Дикие бестии кинулись ко мне со всех сторон, но, очутившись возле меня, все повалились, как снопы, не причинив мне ни малейшего вреда.
Ужаснувшись при виде этого низкопоклонства со стороны своего придворного штата, медвежий король поднялся в свою очередь и замаршировал ко мне с очевидным намерением немедленно же истерзать мою особу собственными зубами. Но, приблизившись ко мне, он тоже зашатался и грохнулся бы на пол, если б верная и любящая супруга не подхватила его в свои могучие объятия.
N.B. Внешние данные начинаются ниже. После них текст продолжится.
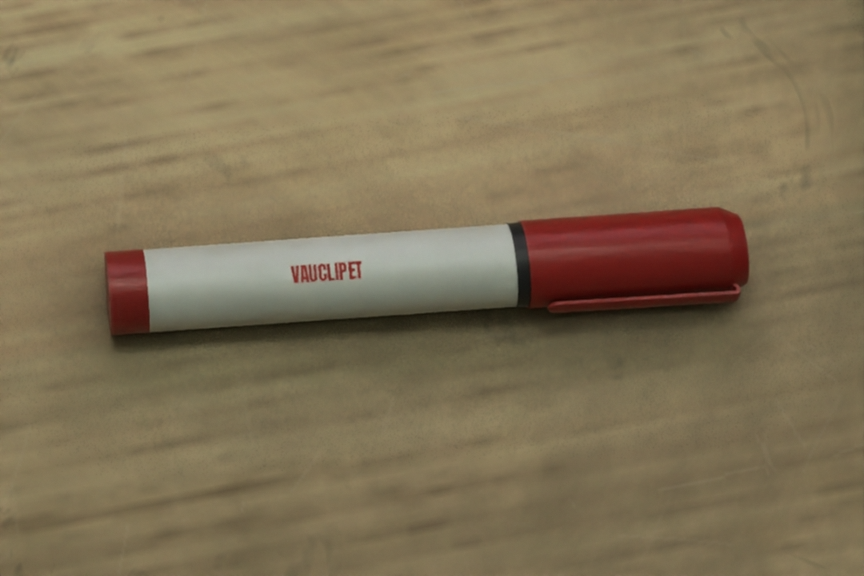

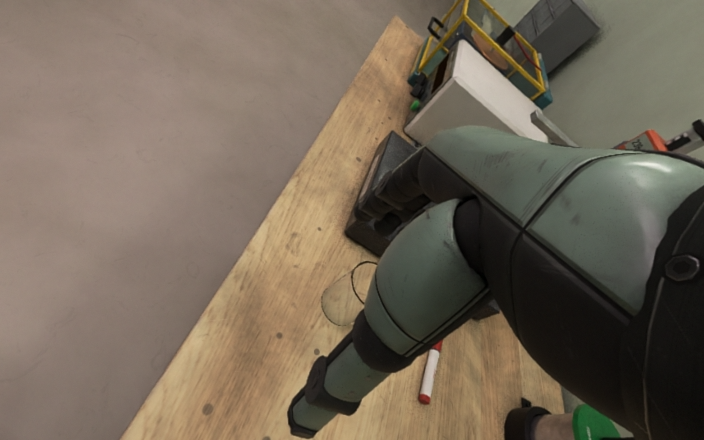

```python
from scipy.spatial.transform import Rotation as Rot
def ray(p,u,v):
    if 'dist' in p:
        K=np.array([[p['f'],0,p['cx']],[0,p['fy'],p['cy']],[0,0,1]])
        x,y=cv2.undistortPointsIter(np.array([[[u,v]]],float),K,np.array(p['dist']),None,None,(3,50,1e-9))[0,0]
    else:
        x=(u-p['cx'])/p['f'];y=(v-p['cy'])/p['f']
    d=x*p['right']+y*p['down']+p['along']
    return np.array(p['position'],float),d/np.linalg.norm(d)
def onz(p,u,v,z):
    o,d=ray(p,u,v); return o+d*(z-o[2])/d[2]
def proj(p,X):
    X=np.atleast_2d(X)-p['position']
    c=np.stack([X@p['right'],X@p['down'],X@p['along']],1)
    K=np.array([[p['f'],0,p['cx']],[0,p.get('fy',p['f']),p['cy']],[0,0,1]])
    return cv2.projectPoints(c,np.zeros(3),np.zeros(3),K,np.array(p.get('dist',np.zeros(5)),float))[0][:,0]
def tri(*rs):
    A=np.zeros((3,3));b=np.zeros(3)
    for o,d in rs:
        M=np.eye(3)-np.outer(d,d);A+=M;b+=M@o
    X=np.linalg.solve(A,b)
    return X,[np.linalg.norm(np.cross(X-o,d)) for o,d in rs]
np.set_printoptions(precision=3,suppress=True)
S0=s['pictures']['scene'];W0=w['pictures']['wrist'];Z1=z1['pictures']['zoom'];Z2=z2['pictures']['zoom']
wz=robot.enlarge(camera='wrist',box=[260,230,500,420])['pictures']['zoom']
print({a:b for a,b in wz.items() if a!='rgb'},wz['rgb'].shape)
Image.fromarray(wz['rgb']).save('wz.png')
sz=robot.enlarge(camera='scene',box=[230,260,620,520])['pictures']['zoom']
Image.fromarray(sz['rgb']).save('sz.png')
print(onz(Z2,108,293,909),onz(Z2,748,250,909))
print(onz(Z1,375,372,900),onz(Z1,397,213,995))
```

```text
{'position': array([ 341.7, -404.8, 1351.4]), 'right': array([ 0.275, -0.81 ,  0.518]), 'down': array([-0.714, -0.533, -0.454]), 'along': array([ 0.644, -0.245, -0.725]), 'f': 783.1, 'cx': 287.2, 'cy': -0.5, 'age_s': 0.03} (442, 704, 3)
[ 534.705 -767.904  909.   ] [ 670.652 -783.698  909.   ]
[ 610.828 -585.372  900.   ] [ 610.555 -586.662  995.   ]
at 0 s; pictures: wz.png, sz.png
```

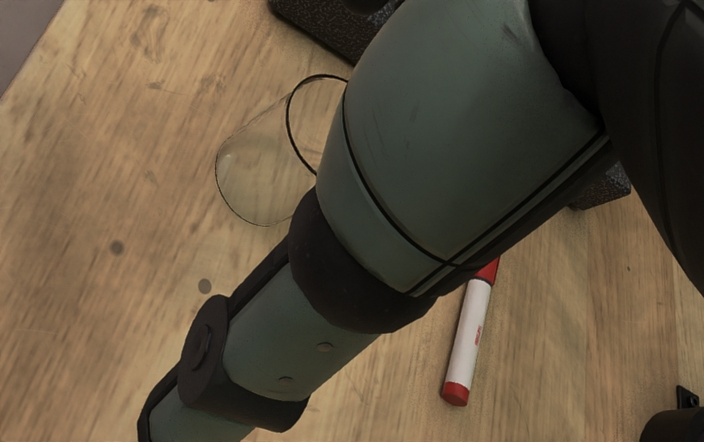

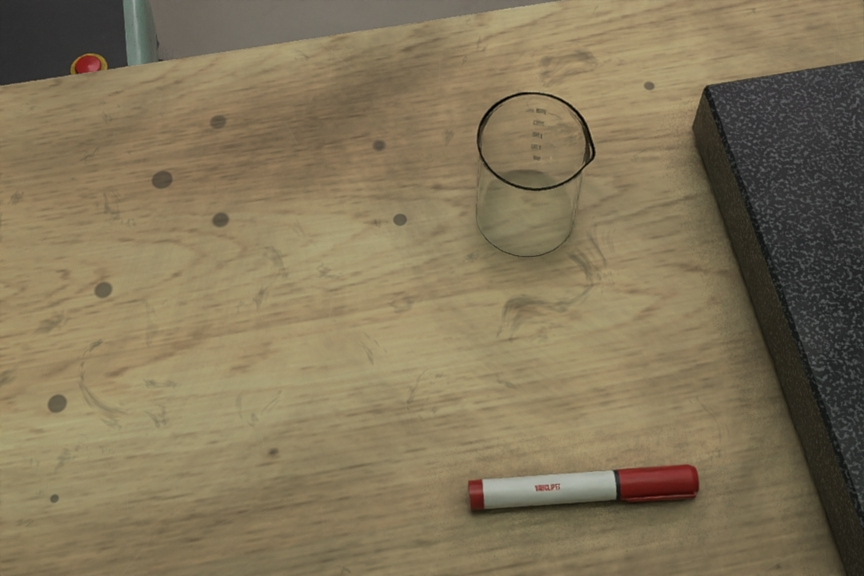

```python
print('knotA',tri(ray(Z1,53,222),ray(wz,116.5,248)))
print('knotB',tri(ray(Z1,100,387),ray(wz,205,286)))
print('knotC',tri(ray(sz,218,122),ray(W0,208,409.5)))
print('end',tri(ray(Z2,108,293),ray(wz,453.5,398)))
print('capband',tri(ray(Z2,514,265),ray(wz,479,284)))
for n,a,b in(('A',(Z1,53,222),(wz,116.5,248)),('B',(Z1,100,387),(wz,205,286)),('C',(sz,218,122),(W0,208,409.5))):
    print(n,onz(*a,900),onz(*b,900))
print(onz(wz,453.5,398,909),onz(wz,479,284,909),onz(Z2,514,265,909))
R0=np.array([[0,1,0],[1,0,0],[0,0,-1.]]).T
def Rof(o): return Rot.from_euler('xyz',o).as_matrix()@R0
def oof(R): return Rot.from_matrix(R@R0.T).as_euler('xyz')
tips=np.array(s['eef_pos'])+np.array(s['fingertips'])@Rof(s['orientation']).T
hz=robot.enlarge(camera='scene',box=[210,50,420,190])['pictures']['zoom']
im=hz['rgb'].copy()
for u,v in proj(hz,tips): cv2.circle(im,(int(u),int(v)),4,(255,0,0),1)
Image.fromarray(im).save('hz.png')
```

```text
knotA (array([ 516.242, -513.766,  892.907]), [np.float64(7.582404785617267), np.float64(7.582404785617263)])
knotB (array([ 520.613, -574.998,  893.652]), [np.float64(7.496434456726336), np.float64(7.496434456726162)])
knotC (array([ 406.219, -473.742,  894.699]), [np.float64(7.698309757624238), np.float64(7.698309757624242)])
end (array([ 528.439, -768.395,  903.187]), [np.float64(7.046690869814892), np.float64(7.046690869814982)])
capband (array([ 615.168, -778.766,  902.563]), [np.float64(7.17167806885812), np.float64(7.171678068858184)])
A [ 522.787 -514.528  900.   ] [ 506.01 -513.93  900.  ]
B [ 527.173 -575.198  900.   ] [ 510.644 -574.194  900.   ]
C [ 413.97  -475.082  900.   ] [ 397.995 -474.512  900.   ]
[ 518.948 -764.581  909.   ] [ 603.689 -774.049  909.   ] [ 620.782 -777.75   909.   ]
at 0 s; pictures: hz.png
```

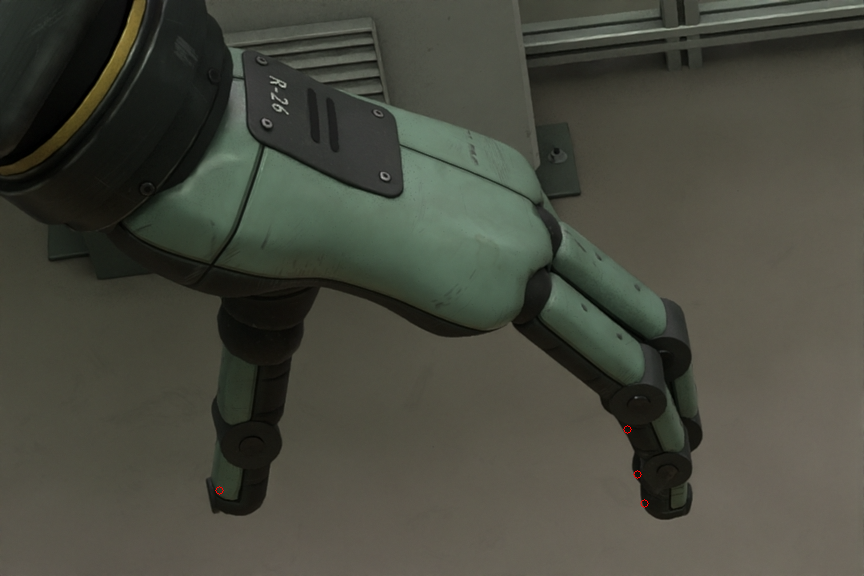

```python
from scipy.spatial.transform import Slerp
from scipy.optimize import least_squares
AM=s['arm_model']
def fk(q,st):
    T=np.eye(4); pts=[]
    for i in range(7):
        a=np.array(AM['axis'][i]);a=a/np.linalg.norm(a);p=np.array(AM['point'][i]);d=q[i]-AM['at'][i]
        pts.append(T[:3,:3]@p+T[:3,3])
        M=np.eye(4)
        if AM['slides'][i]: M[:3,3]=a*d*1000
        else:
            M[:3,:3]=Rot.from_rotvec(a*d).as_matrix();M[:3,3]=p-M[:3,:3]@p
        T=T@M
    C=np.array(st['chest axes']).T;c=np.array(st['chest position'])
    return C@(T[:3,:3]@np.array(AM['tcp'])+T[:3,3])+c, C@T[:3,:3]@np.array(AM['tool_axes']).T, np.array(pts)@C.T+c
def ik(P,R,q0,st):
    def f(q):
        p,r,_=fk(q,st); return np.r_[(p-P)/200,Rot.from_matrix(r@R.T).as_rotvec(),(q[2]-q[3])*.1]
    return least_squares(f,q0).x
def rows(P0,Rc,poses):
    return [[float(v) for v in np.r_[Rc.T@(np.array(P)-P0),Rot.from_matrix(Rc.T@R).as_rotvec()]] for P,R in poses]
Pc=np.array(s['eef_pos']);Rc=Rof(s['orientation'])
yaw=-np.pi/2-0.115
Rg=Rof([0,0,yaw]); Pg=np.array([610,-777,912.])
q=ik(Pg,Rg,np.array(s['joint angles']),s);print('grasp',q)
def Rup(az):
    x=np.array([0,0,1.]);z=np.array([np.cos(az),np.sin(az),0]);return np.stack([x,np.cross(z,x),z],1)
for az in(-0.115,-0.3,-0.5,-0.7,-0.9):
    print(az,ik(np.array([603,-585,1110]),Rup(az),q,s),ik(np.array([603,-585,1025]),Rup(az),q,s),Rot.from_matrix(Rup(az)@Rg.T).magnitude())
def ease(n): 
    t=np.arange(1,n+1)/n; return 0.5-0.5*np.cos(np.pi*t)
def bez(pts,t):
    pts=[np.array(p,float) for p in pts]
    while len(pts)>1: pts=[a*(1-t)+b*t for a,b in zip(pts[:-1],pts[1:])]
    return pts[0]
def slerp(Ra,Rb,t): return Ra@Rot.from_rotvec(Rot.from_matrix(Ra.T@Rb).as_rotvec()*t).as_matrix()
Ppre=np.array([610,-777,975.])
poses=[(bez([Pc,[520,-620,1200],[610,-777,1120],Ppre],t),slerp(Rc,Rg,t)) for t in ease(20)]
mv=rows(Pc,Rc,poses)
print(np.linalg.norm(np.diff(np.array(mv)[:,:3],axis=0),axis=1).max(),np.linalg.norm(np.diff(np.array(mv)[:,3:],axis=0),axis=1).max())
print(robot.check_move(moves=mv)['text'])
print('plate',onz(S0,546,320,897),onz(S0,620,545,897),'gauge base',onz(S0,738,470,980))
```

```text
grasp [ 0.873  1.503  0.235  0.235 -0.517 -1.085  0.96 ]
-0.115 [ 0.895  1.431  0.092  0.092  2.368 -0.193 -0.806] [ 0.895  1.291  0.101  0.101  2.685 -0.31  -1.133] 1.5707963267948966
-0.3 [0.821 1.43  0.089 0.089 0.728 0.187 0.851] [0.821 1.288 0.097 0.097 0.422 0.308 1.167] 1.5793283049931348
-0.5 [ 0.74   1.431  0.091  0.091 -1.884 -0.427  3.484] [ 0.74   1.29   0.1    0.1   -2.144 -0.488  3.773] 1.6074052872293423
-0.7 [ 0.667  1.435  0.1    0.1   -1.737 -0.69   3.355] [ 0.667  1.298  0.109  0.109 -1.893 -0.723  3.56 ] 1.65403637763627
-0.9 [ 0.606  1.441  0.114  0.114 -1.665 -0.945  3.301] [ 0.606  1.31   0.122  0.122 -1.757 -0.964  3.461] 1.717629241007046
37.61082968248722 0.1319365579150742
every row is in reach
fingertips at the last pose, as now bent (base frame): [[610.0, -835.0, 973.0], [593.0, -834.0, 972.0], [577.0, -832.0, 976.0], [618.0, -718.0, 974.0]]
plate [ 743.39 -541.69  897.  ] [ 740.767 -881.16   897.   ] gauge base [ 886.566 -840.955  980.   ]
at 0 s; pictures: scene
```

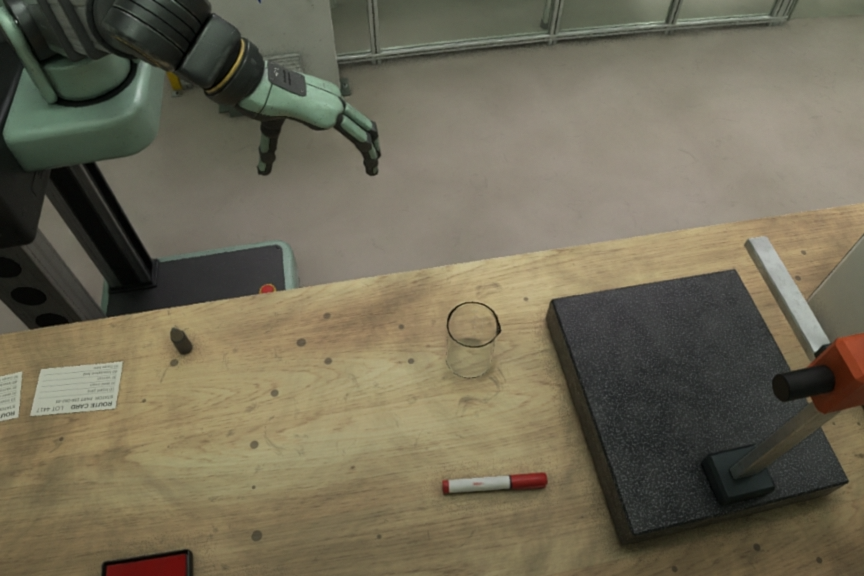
Возле главной мачты лежал сверток якорного каната. Королева опустила на него тело супруга и положила его благородную голову к себе на колени.
Я поспешно достал лежавшую у меня в кармане пастушечью свирель и заиграл на ней грустный напев, зная, что медведи — большие любители такой музыки. Не прошло и нескольких минут, как усыпленные медведи начали пробуждаться при звуках свирели. Король, которого я прозвал «Марципаном», сперва задрыгал ногами и зашевелил ушами в такт музыке, а потом вскочил и заплясал на задних лапах, очень изящно размахивая передними.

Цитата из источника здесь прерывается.